Minggu 7 Desember 2014, pelantikan pengurus perkit di hotel pasific batam.
Khusus umat Hindu disediakan satu buah bus kapasitas 35 orang dari pura agung menuju hotel pasific dan kembali lagi ke pura agung setelah acara.
Acara dimulai pukul 10 pagi karena dihadiri oleh Gubernur Kepri HM Sani, yang waktunya sangat terbatas berhubung harus menghadiri acara ditempat lain. Sampai acara penandatanganan surat pengukuhan pengurus Perkit, rombongan umat hindu yang dari Pura Agung belum muncul-muncul juga. Tidak lebih dari 10 orang 'bali' yang hadir. beberapa menit kemudian kelihatan rombongan dari Pura Agung berjumlah 5 orang duduk di deretan kursi belakang. Mubasir dan kontras sekali dengan perwakilan provinsi lain yang masyarakatnya berbondong-bondong datang.

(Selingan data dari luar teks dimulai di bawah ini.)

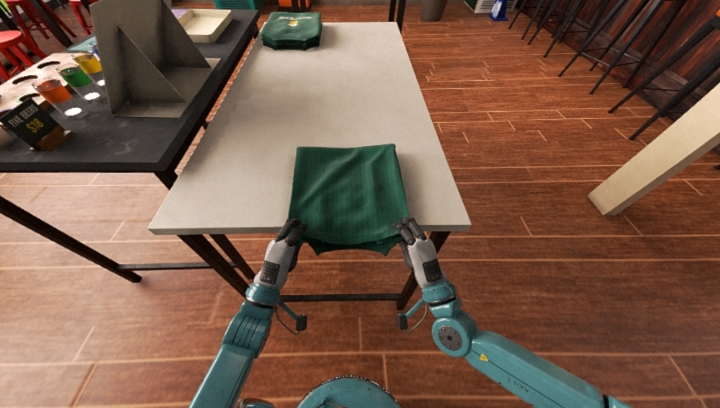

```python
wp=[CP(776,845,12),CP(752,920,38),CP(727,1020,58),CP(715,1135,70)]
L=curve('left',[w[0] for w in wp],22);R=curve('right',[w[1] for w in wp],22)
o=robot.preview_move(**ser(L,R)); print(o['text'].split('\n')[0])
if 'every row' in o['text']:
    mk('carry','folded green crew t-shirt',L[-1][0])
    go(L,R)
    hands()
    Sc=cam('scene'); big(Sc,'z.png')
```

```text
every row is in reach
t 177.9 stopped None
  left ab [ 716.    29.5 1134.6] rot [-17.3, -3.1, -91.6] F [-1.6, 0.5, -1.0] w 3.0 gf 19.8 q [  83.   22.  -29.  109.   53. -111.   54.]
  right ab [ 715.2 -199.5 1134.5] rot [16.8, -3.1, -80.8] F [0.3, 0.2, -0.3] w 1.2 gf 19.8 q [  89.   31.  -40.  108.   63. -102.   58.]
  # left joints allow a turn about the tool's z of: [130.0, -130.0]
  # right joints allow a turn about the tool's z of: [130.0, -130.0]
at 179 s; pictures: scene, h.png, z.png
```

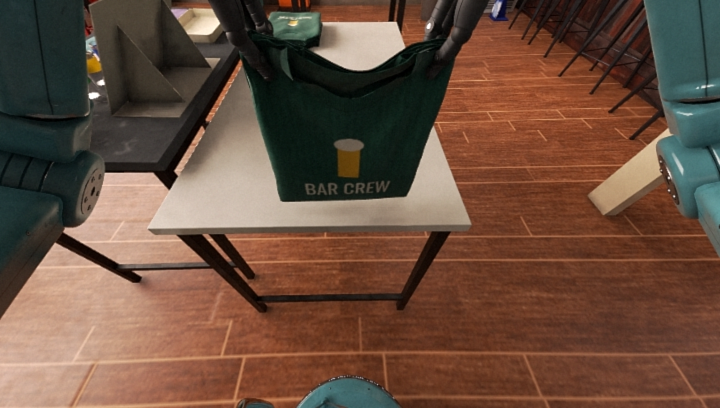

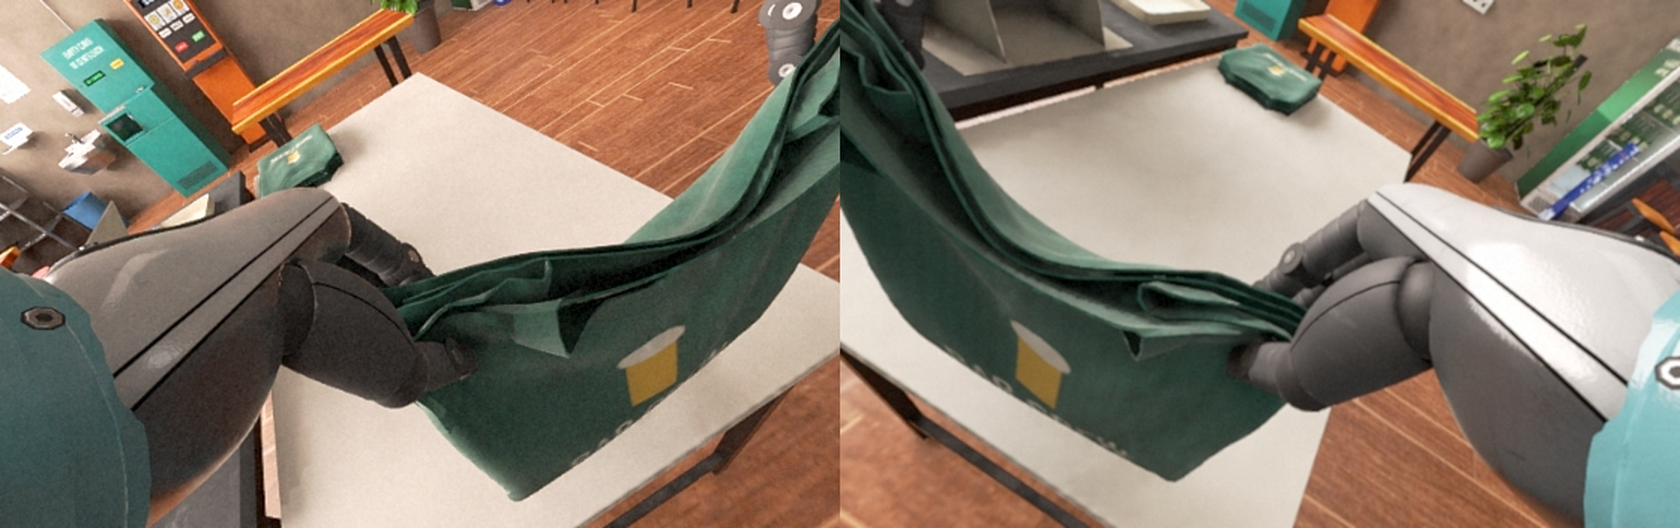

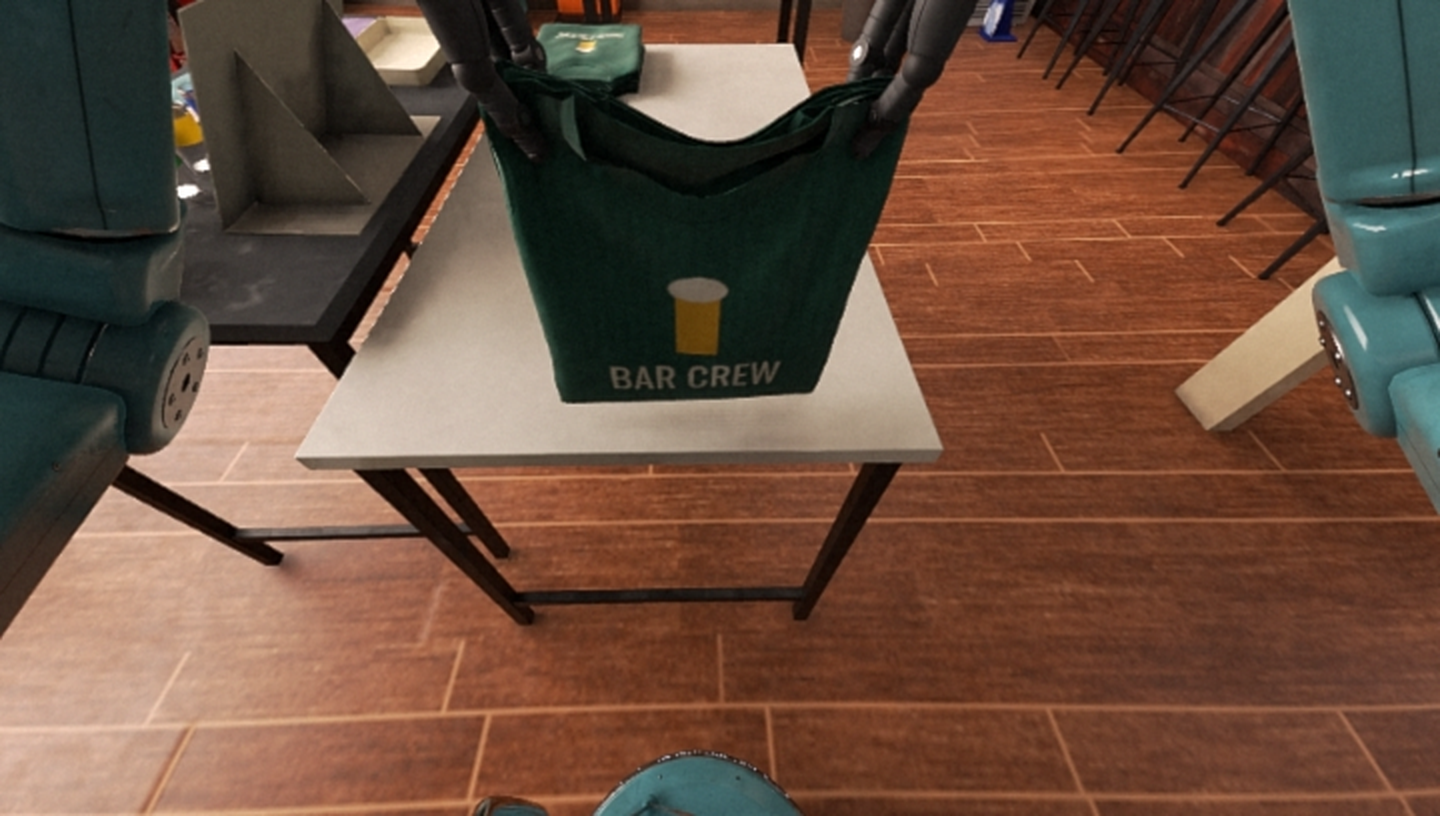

Acara demi acara terlewati, hingga tiba waktu makan siang pada jam 12.15. Menu makan siang masih ukuran standard hotel, tidak terlalu jelek.
Satu acara pokok selesai kemudian dilanjutkan dengan acara ke 2 yaitu rapat kerja. Dari 10 orang pengurus perwakilan Hindu/ Bali sudah pada pulang termasuk saya karena ada keperluan lain. Meski saya sempat ditelpon oleh Sekjen pada saat acara Raker dimulai karena tidak terlihat ada di tempat. Praktis yang tersisa disana dari perwakilan Hindu adalah satu peserta dan satu sekjen.
Dua hari menjelang acara pelantikan, semua perwakilan dari IKB diundang meeting di Gedung otorita Batam di ruangan ketua IKB. Saya berhalangan hadir, ternyata yang hadir cuman 4 orang. Wah kenapa begini? Mungkin orang Bali itu cocoknya hanya jadi penghibur sementara daerah lain saling antusias menyuarakan kepentingannya.